- Theatrical release poster
- Directed by: Michael Austin
- Written by: Michael Austin John Wells
- Produced by: Andrew S. Karsch Simon Bosanquet Armyan Bernstein Tom Rosenberg Marc Abraham
- Starring: Phoebe Cates; Jim Broadbent; Wendy Hughes; Kevin Kline; John Lithgow; Stephen Rea;
- Cinematography: Freddie Francis
- Edited by: George Akers
- Music by: Richard Hartley
- Production company: Beacon Communications
- Distributed by: TriStar Pictures (United States); J&M Entertainment (International);
- Release dates: September 16, 1994 (United States); December 16, 1994 (United Kingdom);
- Running time: 97 minutes
- Country: United States
- Language: English
- Box office: $3,062,530

= Princess Caraboo (film) =

1994 film by Michael Austin

Princess Caraboo is a 1994 American historical comedy-drama film. It was directed by Michael Austin, and written by Austin and John Wells. The story is based on the real-life 19th-century character Princess Caraboo, who passed herself off in British society as an exotic princess who spoke a strange foreign language. It stars Phoebe Cates in her final film before she shifted her focus away from acting to raising her children.

==Plot==
In Regency England, an exotically dressed woman is found in the fields, speaking a language no-one can understand. She ends up at the home of the Worrall family, the local gentry.

Their Greek butler, Frixos, thinks the woman is a fraud from the start. Mr Worrall sends her to the magistrate to be tried for vagrancy, but Mrs Worrall agrees to care for her. Mr Gutch, a local printer and newspaper reporter, takes an interest in the case, especially after the woman claims via mime to be Princess Caraboo.

Gutch talks to the farm workers who found her and learns she had a book from the Magdalene Hospital in London on her.

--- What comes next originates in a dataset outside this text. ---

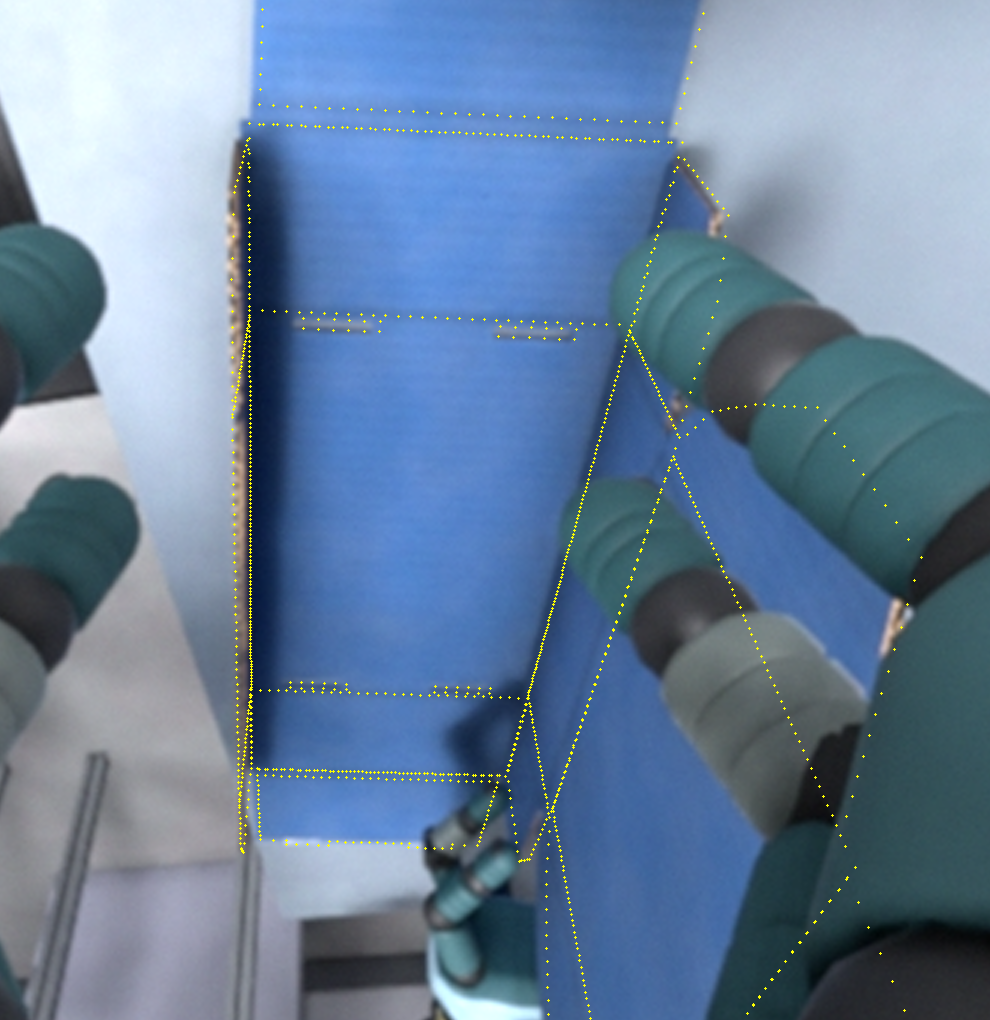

When the Worralls leave on a trip the servants inspect her for a tattoo, which they believe all natives of the South Seas have and are shocked to find Princess Caraboo has one on her thigh.

Frixos tells Gutch he now thinks Princess Caraboo's a genuine princess. Mr Worrall uses her presence to recruit investors for the spice trade which will be facilitated by her when she returns to her native land. Gutch brings in Professor Wilkinson, a linguist who is initially dismissive of Caraboo's story but has enough doubt to refuse to say she is a fraud.

The local society finds Princess Caraboo fascinating, and they flock to attend parties and soirees with her. Mr Gutch begins investigating people connected with the Magdalene House. Lady Apthorpe takes Caraboo to a ball held for the Prince Regent, who is fascinated by her.

Gutch learns Caraboo is actually Mary Baker, who worked as a servant for Mrs Peake. He sneaks into the ball to warn her she's been found out, but she refuses to acknowledge what he tells her. Mrs Peake comes and confronts Caraboo and identifies her as Mary Baker. She is locked up.

The local magistrate and Mr Worrall want to hang her. Mrs Worrall gives M. Gutch documents implicating her husband and the magistrate in a bank fraud. He uses these to work a trade, he will bury the story if Mary Baker can go to America. Gutch, who has fallen in love with Mary, leaves with her for the United States.

==Cast==

- Phoebe Cates as Princess Caraboo
- Jim Broadbent as Mr. Worrall
- Wendy Hughes as Mrs. Worrall
- Kevin Kline as Frixos
- John Lithgow as Professor Wilkinson
- Stephen Rea as Gutch
- Peter Eyre as Lord Apthorpe
- Jacqueline Pearce as Lady Apthorpe
- John Wells as Reverend Wells
- John Lynch as Amon McCarthy
- John Sessions as Prince Regent
- Annabel Brooks as Lady Neville
- Arkie Whiteley as Betty
- Jerry Hall as Lady Motley
- Anna Chancellor as Mrs. Peake

==Reception==
Princess Caraboo received mixed reviews. It holds a rating of on Rotten Tomatoes based on reviews. Michael Medved of Sneak Previews ranked Princess Caraboo among the best films of 1994.

Roger Ebert of The Chicago Sun-Times noted in 1995 how the film had a "first-rate cast" but was not screened for critics and vanished from cinemas quickly before he could see it on his own time. Ebert's brief commentary also noted how films can be sabotaged by power struggles at movie studios or simply poorly promoted.